E poi la struttura forte mi ha dato la possibilità di improvvisare anche se sembra assurdo, è così» dice Neri Marcorè, lo scomparso Patò della situazione. «Io, invece, non ho ricevuto nessun messaggio ma quando ho recitato ho lavorato come dentro una scatola contenitiva perché alla fine mi è stato offerto un personaggio molto scritto, non c’era da improvvisare, solo da fare entrare noi stessi dentro un solido contesto» scherza Maurizio Casagrande. Il tutto costruito su una sceneggiatura di ferro di cui Maurizio Nichetti, che la firma insieme a Mortellini e allo stesso Camilleri, dice: «Non è facile tradurre un libro del genere in sceneggiatura cinematografica, per me è stata un’occasione di lavorare con un regista che ci tiene alla scenografia, ai costumi, di lavorare su un grande romanzo storico, di interpretare dentro un disegno di storia in cui nulla è affidato al caso, qui è tutto scritto, tutto pensato, tutto programmato perché il romanzo è ad orologeria».

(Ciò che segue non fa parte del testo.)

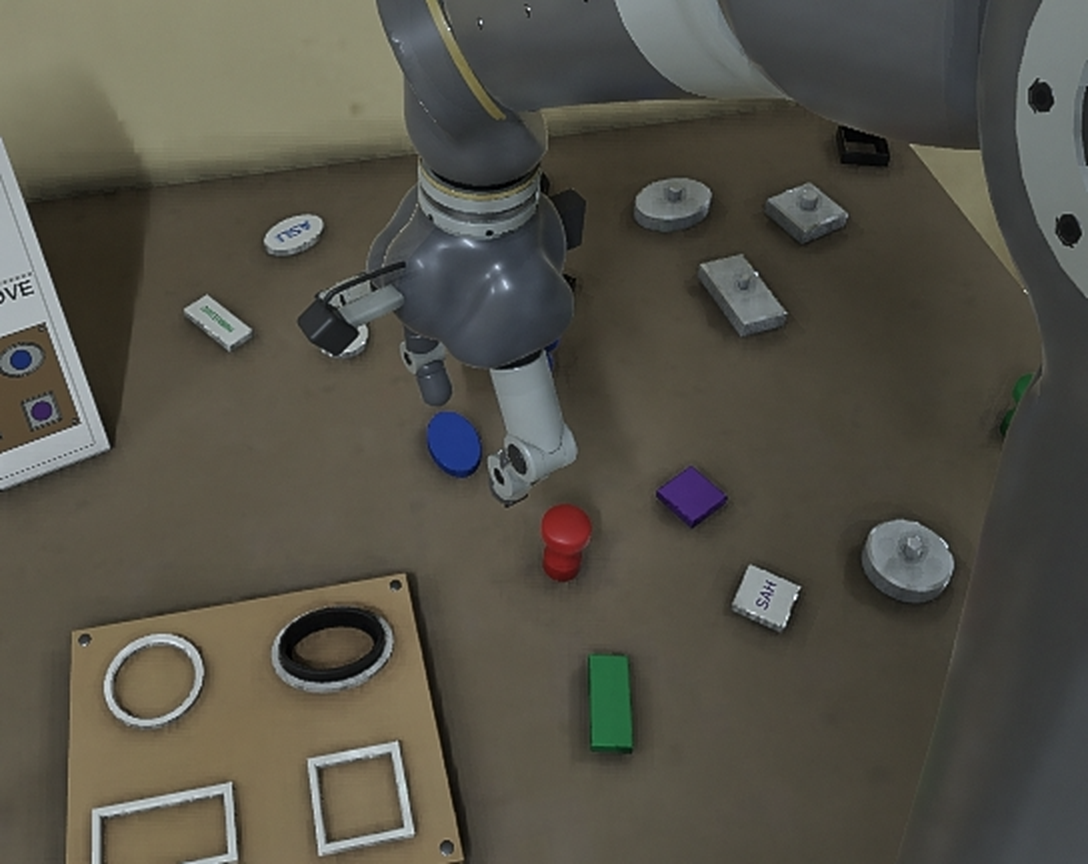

Ma che contributo ha dato Camilleri magari in veste di consulente e non solo di sceneggiatore? «Quando abbiamo pensato a qualcosa da togliere o aggiungere o , comunque, modificare, il regista chiamava Camilleri e lui diceva “si” o “no”» risponde Frassica. Ma, aggiunge Casagrande, «Camilleri ha una visione molto ironica e ci ha aiutato a rendere il tutto divertente quanto basta».

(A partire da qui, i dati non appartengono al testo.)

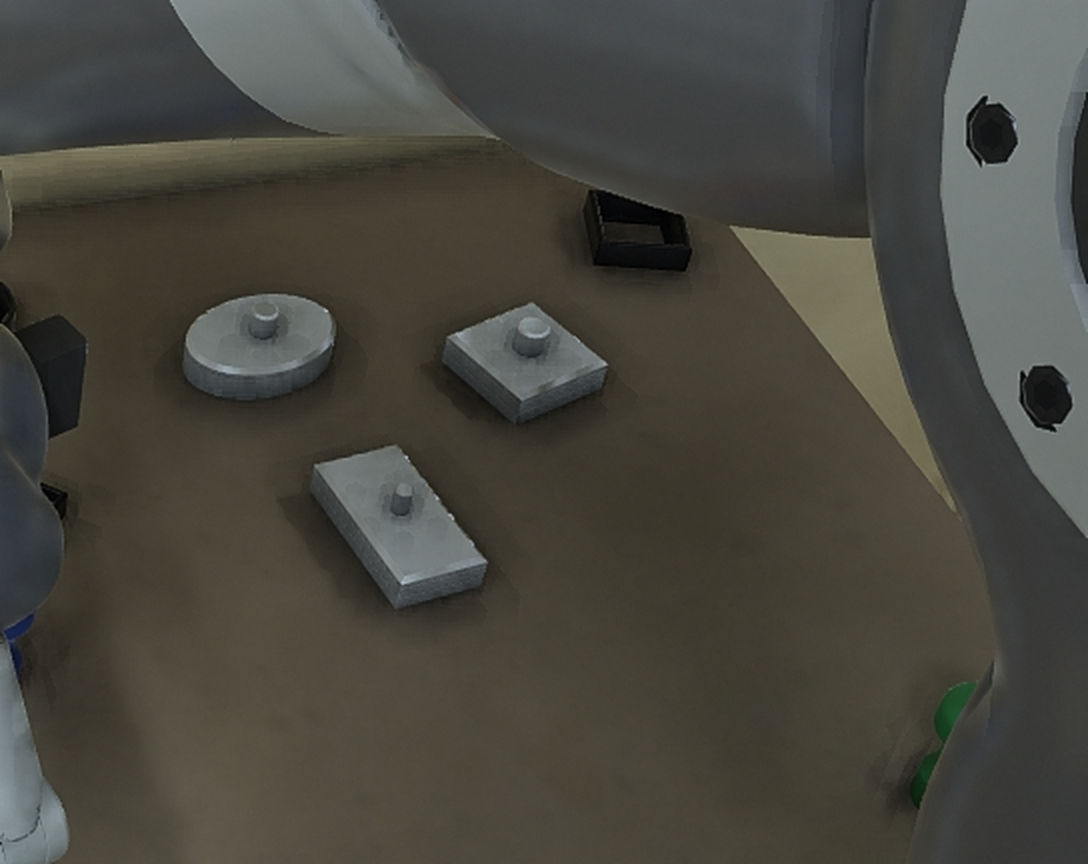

E principesco secondo Alessandra Mortelliti che è la signora Patò: «Sono stata trattata come una principessa e sul set è stato un rapporto tra regista e attrice e non tra padre e figlio e , dunque, non ci siamo scazzati quasi mai. Diciamo che lui mi ha detto , netto e crudo, ciò che dovevo fare e io l’ho fatto». Ha eseguito e appassionatamente anche Guia Jelo che confessa: «Al di là del rapporto amichevole col regista non posso negare che di questo piccolo e succoso ruolo mi ha attratto il contagio che ha con la vedova La Pecora del “Ladro di merendine”, mi sono sentita ancora attrice per Camilleri e, siccome, al suo Montalbano devo molto della mia carriera per me è sempre un onore.
E poi mi sono divertita un mondo a fare la zozza laida e a ripetere “A me casa?!”».